Gressel: Ich würde uns nicht mit Leipzig vergleichen. Hier hat jeder mal so angefangen wie wir. Nichtsdestotrotz haben der Besitzer und die Fans einen Riesenjob gemacht, das hatte selbst hier im Klub niemand erwartet. Gestern erst hat der MLS-Comissioner (Don Garber, d. Red.) gesagt, dass wir den besten Start der amerikanischen Sport-Franchise-Geschichte hatten, also nicht aufs Sportliche bezogen. Es ist einfach wahnsinnig, was hier los ist.

Mir läuft's immer noch eiskalt den Rücken runter, wenn ich da einlaufe.

Gressel über die 70.000 Fans im neuen Mercedes Benz Stadium

kicker: Was bekommen Sie persönlich vom vorherrschenden Hype in der Stadt mit?

Gressel: Mich erkennen schon viele Leute hier. (lacht) Bis hin zum Status von Dennis Schröder dauert es vielleicht noch ein bisschen...

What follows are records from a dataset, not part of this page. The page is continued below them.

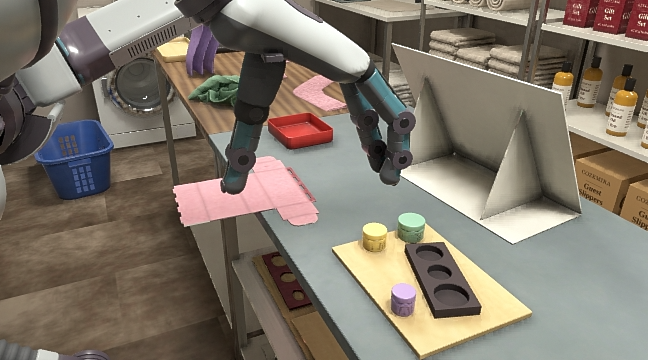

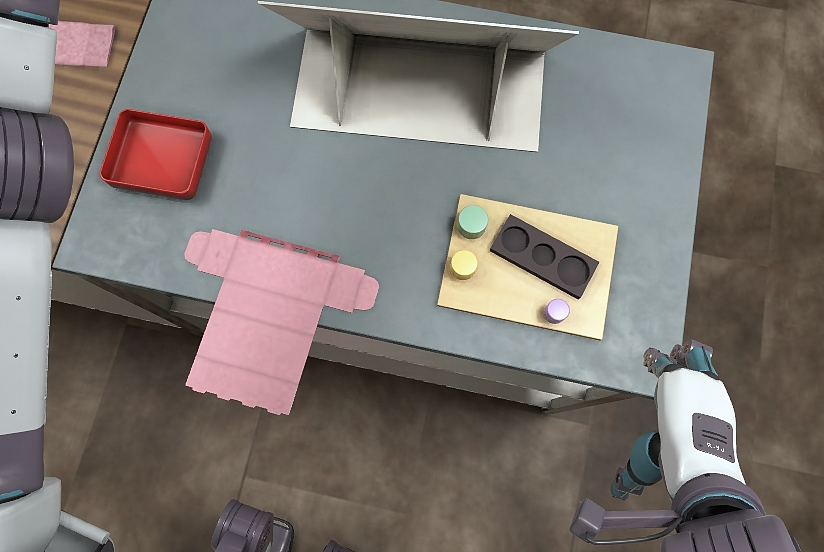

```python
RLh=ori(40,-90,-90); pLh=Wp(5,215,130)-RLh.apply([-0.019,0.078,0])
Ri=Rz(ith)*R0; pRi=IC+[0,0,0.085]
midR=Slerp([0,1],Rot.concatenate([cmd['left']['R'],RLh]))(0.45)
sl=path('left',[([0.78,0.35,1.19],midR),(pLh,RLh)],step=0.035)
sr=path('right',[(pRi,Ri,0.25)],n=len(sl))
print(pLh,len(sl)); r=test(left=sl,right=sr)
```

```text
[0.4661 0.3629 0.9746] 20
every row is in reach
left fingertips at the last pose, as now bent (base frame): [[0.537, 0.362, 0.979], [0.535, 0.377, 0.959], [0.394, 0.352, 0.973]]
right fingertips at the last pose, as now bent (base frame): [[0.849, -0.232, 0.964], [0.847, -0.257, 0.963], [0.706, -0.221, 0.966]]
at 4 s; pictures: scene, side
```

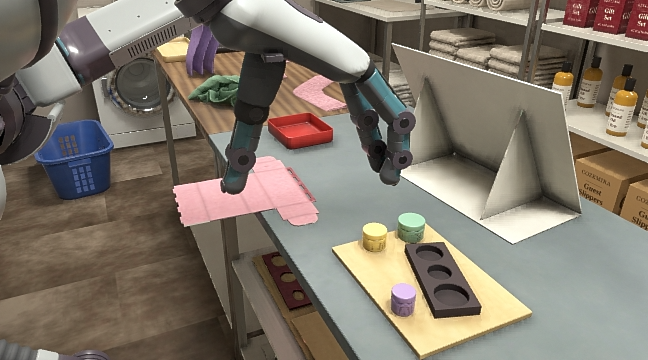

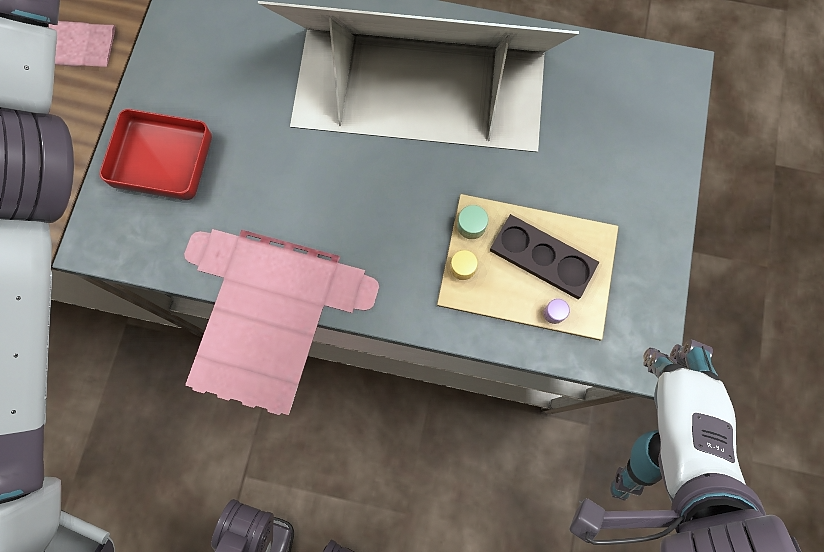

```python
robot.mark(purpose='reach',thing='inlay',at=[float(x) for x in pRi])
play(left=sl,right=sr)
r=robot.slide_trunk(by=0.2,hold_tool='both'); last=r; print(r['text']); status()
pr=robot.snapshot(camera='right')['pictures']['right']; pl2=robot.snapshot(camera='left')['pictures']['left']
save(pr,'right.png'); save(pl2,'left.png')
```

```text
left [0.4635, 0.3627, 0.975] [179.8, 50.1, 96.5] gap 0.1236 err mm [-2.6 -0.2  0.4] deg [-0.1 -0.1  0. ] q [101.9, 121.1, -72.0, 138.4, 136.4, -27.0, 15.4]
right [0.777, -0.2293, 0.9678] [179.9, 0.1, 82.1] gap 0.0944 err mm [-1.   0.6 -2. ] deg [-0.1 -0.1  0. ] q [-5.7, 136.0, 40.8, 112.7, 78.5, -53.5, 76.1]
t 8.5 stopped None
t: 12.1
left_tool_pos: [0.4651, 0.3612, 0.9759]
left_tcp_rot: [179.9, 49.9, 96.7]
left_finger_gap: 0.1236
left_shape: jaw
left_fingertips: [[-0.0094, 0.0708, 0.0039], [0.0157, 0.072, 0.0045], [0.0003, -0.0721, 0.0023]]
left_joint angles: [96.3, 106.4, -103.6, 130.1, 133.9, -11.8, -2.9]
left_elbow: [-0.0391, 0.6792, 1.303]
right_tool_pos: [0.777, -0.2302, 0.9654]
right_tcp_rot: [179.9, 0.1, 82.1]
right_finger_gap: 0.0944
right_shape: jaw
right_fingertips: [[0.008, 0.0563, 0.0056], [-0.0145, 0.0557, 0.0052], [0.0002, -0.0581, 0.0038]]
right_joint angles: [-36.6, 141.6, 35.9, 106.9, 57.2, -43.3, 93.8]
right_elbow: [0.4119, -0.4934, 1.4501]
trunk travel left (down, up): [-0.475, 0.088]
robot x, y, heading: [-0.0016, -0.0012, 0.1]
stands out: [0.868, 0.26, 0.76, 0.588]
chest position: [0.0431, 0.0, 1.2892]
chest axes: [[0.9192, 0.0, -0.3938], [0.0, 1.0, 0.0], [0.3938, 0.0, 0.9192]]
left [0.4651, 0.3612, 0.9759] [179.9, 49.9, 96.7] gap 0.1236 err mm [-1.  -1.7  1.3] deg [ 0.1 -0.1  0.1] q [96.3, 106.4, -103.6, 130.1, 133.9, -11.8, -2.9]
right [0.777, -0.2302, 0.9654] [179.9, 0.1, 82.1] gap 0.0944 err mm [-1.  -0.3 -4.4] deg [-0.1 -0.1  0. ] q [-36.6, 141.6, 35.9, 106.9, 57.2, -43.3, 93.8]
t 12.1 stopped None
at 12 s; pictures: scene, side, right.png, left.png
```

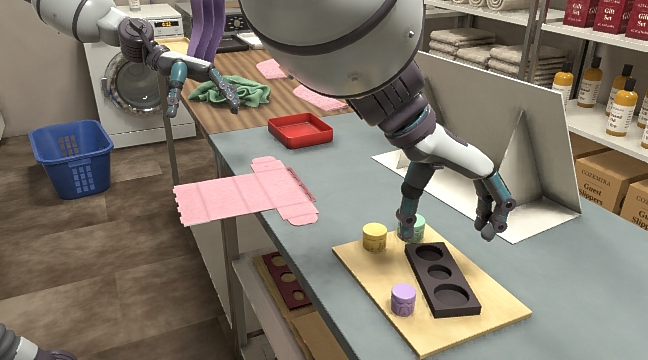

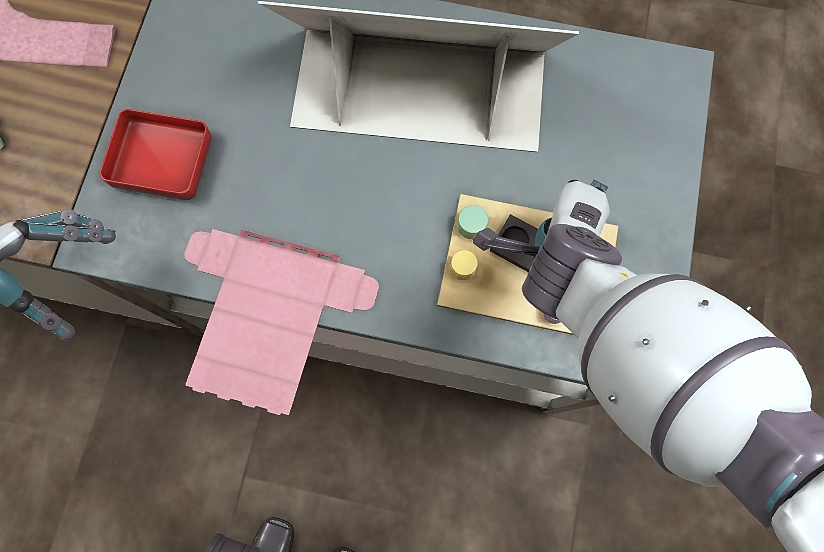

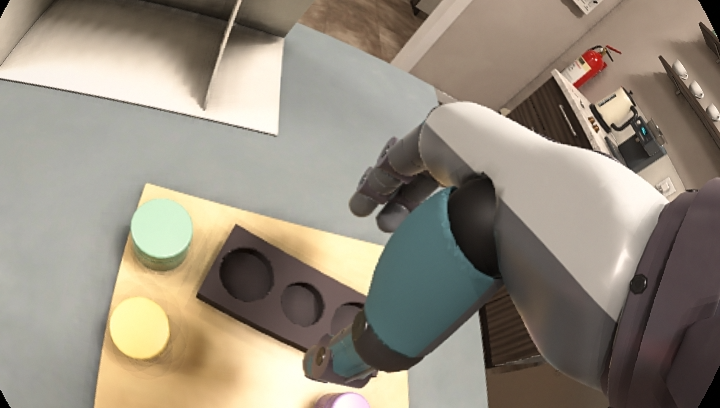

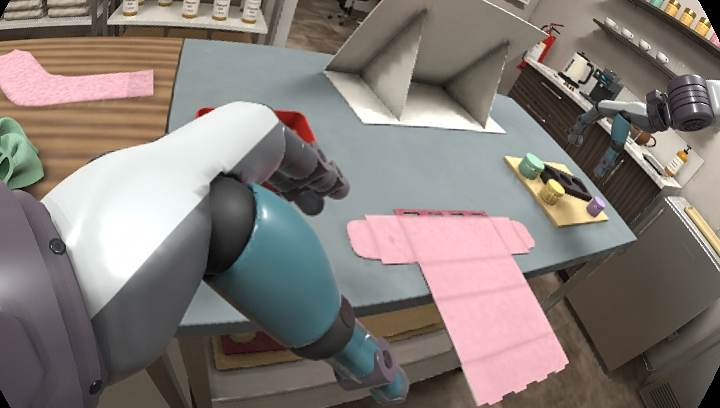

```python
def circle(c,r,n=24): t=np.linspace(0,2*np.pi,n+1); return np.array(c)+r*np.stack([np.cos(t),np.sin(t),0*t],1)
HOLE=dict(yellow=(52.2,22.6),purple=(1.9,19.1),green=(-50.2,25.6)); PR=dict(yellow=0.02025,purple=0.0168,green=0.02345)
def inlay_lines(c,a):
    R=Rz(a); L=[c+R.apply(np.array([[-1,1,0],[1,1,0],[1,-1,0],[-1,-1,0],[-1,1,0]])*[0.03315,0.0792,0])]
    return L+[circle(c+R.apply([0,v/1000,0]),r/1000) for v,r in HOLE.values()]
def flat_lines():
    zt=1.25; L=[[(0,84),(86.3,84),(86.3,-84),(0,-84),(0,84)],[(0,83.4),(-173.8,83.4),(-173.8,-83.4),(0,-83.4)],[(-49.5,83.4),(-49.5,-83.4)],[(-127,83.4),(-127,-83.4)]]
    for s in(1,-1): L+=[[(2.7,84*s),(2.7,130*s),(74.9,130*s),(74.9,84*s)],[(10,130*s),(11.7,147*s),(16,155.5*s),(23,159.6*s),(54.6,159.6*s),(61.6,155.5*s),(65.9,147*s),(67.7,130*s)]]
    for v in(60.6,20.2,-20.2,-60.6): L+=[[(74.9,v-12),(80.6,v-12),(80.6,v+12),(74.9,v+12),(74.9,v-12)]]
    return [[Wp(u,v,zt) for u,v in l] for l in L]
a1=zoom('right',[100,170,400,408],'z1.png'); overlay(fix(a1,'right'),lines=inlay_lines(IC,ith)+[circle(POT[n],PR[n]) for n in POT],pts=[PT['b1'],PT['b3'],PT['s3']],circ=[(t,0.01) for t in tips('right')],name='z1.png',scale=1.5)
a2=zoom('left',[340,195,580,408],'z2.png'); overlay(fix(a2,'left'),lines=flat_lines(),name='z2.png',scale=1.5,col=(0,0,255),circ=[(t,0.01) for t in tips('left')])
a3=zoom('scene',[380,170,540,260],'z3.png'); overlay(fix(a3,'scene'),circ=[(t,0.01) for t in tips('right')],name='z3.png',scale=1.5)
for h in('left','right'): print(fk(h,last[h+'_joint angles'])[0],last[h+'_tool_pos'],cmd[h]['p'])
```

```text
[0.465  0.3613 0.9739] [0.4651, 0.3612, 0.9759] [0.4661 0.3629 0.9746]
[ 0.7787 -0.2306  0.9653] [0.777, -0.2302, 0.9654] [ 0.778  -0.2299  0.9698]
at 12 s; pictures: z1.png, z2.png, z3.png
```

kicker: Sie spielen vor über 70.000 Zuschauern im neuen, spektakulären Mercedes Benz Stadium, dem teuersten Stadion der Welt. Das ist vielen Profis in Europa in ihrer Karriere nicht vergönnt.

Spektakulär: Im Mercedes Benz Stadium trägt Atlanta United seine Heimspiele aus. Getty Images

Gressel: Mir läuft's immer noch eiskalt den Rücken runter, wenn ich da einlaufe. Daran kann man sich gar nicht gewöhnen. Die Fans sind meiner Meinung nach das, was den Klub so erfolgreich macht.

K.-o.-Duell gegen Columbus: "Viele haben Angst vor uns"

kicker: Jetzt geht es am Donnerstag in der ersten K.-o.-Runde der Play-offs gegen Columbus Crew. Wie weit kann es für Sie gehen?

Gressel: Wir fürchten uns vor Niemandem, in ein oder zwei Spielen kann viel passieren. Gerade zuhause machen unsere Fans einen großen Unterschied, viele Vereine haben Angst vor uns.

kicker: Ist eine Rückkehr nach Deutschland für Sie aktuell ein Thema?

Gressel: Also Anfragen gab es noch keine soweit ich weiß, aber natürlich ist die Bundesliga ein Traum für mich. Ich hatte jetzt ein gutes Jahr, deswegen drehe ich nicht durch und hätte auch kein Problem damit, meine ganze Karriere hier zu verbringen.